Author : David Menconi
Publisher : UNC Press Books
Page : 329 pages
File Size : 43,62 MB
Release : 2020-09-22
Category : Music
ISBN : 1469659360
This book is a love letter to the artists, scenes, and sounds defining North Carolina's extraordinary contributions to American popular music. David Menconi spent three decades immersed in the state's music, where traditions run deep but the energy expands in countless directions. Menconi shows how working-class roots and rebellion tie North Carolina's Piedmont blues, jazz, and bluegrass to beach music, rock, hip-hop, and more. From mill towns and mountain coves to college-town clubs and the stage of American Idol, Blind Boy Fuller and Doc Watson to Nina Simone and Superchunk, Step It Up and Go celebrates homegrown music just as essential to the state as barbecue and basketball.
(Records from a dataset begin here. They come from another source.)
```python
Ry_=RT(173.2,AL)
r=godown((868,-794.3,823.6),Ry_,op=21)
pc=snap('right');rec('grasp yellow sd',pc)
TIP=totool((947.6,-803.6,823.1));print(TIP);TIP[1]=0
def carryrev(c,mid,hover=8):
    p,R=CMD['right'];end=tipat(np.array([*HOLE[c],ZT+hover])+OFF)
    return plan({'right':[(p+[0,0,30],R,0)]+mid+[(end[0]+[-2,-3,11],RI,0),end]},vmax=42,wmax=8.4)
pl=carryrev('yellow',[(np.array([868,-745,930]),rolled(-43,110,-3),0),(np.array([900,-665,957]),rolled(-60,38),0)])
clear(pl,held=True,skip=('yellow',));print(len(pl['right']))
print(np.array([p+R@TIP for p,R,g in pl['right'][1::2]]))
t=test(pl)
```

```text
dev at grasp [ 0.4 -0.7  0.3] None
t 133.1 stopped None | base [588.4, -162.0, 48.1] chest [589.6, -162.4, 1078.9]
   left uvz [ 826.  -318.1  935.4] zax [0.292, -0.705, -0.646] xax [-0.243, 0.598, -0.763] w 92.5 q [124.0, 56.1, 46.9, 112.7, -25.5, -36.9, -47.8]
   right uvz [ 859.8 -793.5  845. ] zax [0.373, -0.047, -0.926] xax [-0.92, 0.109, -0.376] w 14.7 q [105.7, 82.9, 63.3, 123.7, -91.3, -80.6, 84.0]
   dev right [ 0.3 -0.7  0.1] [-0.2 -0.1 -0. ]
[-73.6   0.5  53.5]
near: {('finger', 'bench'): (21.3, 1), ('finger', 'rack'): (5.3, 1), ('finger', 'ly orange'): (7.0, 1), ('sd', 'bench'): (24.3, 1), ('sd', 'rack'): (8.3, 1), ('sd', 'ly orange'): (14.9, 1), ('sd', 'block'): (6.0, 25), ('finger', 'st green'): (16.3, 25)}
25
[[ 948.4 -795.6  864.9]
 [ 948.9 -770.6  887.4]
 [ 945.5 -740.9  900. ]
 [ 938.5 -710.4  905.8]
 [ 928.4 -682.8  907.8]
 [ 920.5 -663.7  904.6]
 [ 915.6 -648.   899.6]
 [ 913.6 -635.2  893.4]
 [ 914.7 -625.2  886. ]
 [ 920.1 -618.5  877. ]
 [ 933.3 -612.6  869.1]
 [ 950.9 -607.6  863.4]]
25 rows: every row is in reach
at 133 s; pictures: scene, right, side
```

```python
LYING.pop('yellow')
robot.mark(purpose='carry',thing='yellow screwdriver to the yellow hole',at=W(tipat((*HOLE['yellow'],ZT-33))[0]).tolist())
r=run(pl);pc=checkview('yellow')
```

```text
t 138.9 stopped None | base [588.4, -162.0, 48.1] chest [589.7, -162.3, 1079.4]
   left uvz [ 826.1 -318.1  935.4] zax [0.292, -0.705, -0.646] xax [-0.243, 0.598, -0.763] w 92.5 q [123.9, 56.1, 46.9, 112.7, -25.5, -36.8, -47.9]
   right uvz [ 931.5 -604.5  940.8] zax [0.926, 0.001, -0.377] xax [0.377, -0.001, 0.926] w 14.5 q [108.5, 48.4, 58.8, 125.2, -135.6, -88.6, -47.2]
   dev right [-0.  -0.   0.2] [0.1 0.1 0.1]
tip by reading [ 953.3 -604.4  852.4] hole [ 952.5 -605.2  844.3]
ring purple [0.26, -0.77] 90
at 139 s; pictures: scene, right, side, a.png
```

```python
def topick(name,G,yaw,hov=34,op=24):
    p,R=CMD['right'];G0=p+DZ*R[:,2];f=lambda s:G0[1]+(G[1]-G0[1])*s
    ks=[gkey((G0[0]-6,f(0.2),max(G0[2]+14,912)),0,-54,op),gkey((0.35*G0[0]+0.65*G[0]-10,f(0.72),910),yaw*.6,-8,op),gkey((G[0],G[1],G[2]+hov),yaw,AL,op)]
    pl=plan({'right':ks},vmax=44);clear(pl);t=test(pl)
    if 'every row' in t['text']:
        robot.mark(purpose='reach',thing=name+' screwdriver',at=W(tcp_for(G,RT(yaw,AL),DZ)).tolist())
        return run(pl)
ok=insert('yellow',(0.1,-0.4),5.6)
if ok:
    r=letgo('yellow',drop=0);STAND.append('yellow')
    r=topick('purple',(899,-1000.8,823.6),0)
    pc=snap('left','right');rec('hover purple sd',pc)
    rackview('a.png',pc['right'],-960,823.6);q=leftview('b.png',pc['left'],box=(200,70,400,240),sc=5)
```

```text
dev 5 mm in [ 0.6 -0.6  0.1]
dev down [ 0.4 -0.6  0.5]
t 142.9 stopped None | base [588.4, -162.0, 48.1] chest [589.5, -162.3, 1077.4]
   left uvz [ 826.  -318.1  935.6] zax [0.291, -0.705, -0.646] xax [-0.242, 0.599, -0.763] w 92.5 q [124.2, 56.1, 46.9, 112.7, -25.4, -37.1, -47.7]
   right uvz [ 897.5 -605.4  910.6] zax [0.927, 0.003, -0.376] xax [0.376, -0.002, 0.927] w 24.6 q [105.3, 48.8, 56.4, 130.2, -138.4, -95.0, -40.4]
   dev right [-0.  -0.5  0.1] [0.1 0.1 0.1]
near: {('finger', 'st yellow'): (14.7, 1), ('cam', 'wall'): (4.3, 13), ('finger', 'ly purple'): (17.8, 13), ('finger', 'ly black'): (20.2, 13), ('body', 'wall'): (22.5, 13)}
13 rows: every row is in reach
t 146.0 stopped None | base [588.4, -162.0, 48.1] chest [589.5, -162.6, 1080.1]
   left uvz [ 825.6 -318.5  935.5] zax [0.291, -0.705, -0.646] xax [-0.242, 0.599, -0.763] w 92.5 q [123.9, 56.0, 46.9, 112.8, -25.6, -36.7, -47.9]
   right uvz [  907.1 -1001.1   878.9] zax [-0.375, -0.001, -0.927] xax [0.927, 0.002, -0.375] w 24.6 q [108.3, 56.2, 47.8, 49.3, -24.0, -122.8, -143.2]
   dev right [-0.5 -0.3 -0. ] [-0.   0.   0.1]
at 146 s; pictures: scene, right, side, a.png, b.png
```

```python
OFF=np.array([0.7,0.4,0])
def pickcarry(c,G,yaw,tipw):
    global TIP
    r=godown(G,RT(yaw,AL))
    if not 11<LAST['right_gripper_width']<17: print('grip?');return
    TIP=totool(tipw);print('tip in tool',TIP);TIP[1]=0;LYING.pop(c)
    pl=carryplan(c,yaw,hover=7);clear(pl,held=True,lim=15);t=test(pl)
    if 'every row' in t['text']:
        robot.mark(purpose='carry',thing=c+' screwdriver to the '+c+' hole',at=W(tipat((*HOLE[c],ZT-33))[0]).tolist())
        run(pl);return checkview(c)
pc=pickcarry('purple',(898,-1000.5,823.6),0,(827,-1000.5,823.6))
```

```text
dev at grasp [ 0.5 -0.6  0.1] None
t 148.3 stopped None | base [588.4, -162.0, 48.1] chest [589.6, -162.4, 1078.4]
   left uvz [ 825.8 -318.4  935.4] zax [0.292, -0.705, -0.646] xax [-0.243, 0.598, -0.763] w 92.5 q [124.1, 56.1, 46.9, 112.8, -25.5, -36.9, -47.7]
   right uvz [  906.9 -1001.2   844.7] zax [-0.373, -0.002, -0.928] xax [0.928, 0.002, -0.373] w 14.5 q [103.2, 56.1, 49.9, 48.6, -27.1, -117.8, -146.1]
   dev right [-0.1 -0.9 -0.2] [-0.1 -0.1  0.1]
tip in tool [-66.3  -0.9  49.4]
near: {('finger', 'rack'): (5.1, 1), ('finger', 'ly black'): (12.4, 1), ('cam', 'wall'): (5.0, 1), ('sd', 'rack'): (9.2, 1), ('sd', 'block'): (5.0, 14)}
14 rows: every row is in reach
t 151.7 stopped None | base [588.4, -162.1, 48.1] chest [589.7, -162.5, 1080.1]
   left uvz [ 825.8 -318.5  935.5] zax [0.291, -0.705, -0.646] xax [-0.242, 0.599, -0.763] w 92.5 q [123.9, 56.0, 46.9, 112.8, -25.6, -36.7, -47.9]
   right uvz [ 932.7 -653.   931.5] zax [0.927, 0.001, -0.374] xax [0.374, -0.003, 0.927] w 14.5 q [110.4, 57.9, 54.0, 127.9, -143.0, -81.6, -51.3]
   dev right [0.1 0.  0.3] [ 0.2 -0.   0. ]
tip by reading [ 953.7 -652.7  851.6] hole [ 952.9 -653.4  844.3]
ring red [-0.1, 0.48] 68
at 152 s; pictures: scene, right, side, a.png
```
Spanning a century of history from the dawn of recorded music to the present, and with sidebars and photos that help reveal the many-splendored glory of North Carolina's sonic landscape, this is a must-read for every music lover.
Author : Luis J. Rodríguez
Publisher : Open Road Media
Page : 180 pages
File Size : 37,6 MB
Release : 2012-06-12
Category : Poetry
ISBN : 1453259090
DIVDIVA mesmerizing collection of poems of urban pain and immigrant alienation, humming with a current of genuine beauty and the pulse of life/divDIV/divDIVThe Concrete River’s poems are dispatches from city corners that CNN viewers never see, that few dare visit, and that fewer still manage to escape. Rodríguez sings corridos of barrios and busted Chicanos trying to make it in L.A. and Chicago, from ballads of Watts’s broken glass to blues played alongside a tequila bottle under an elevated train. But the music also captures moments of true beauty amid the hard urban surfaces, where the cries of the ’hood “deliver sacrifices / of sound and flesh, / as a mother’s milk flows,” while love and community offer renewed hope./divDIV /divDIVThis ebook features an illustrated biography of Luis J. Rodríguez including rare images from the author’s personal collection./divDIV /div/div
Author : John Masefield
Publisher :
Page : 176 pages
File Size : 25,31 MB
Release : 1941
Category : Authors, English
ISBN :
Memories of two years in the author's life, during which he was employed in a carpet mill in Yonkers, New York.